A jovem despertou-se rapidamente. Todo o calor que sentia desapareceu com o congelar de seu sangue e o retesar de seus músculos. Apesar do medo, a curiosidade tornava necessário que Laura olhasse por cima do ombro. E ela não pode crer no que via.

Era um sonho, só poderia. O imenso dragão laranja levitava, com um bater de asas leve e um rosto sonolento, e abaixara a cabeça até quase tocar o travesseiro de Laura. Ela se sentou e observou a criatura, sem qualquer sinal de medo. Os olhos anil do animal se fecharam calmamente quando a jovem acariciou o focinho escamoso e brilhante. O zumbido de pernilongos cessara. Os olhos da jovem estavam marejados.

“Você voltou.”

“Eu nunca estive longe, pequena Laura.” – O toque mental de Druida, o dragão, após vinte e dois anos, era reconfortante – “Você só não precisava de mim.” – o animal se acomodou nos espaço vazio da cama de casal, a cauda e metade da barriga para fora dela. As patas traseiras tocavam o chão e mantinham a barriga na altura da cama, permitindo que Druida ficasse confortável, apoiando as patas dianteiras no travesseiro.

“Como entrou aqui?”

“Do mesmo jeito que todos os outros pernilongos. Pela janela da cozinha.”

“Você era… Um pernilongo?” – A jovem parecia surpresa.

“Posso tomar a forma que convier aos meus propósitos.” – o corpanzil do dragão ia diminuindo, até que atingiu o tamanho ideal para que as quatro patas ficassem em cima do colchão – “Sou só mais uma centelha de energia no universo. Já esqueceu de tudo o que te ensinei?”

A jovem enrusbeceu de vergonha ante a demonstração. “Não, Druida.”

O dragão bufou em resposta, como se risse. Aninhou sua grande cabeça triangular no colo de Laura, e a moça sentiu sua alma fraquejar.

“Tudo tem sido tão difícil, Druida. Estou a ponto de desistir.”

“Não tenha medo. Você conhece a força da magia que existe dentro de ti. Acredite nela.”

As lágrimas escorriam pela face ruborizada da jovem. Desde os seus sete anos, Laura sonhava em rever seu guardião, e ali estava ele, colocando-a novamente em seu caminho. A paz preenchia sua alma um pouco mais a cada segundo. Estava segura novamente.

“É hora de dormir de novo, campeã.”

A moça bufou, como uma criança sem sono que vai para a cama só porque a mãe mandou.

“Você ainda vai estar aqui quando eu acordar?”

Druida tocou o peito e a testa de Laura com o focinho. “Boa noite, pequena Laura.”

“Boa noite, Druida.”

A jovem aninhou-se ao corpo morno do dragão – ainda muito maior que o seu – e adormeceu.

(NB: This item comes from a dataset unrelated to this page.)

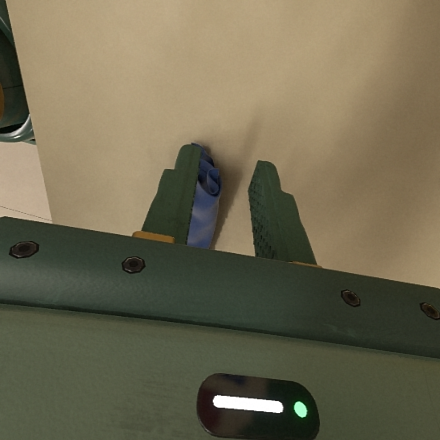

Laura acordou com frio. As cobertas estavam todas jogadas no chão, e ela estava sozinha. Tinha sido só um sonho. Olhou o relógio, ainda faltavam quarenta minutos para o despertador tocar. Não podia ter sido só um sonho. Voltaria a dormir.

A jovem pegou uma das cobertas que caira no chão. Não precisaria mais de todas, os pernilongos já tinham ido embora. Reaninhou-se na cama, fechou os olhos e bzzzzzzzzz.
Um último pernilongo saía. Laura sorriu com a alma e deu adeus ao velho guardião. Não voltaria a atentar contra os malditos mosquitinhos.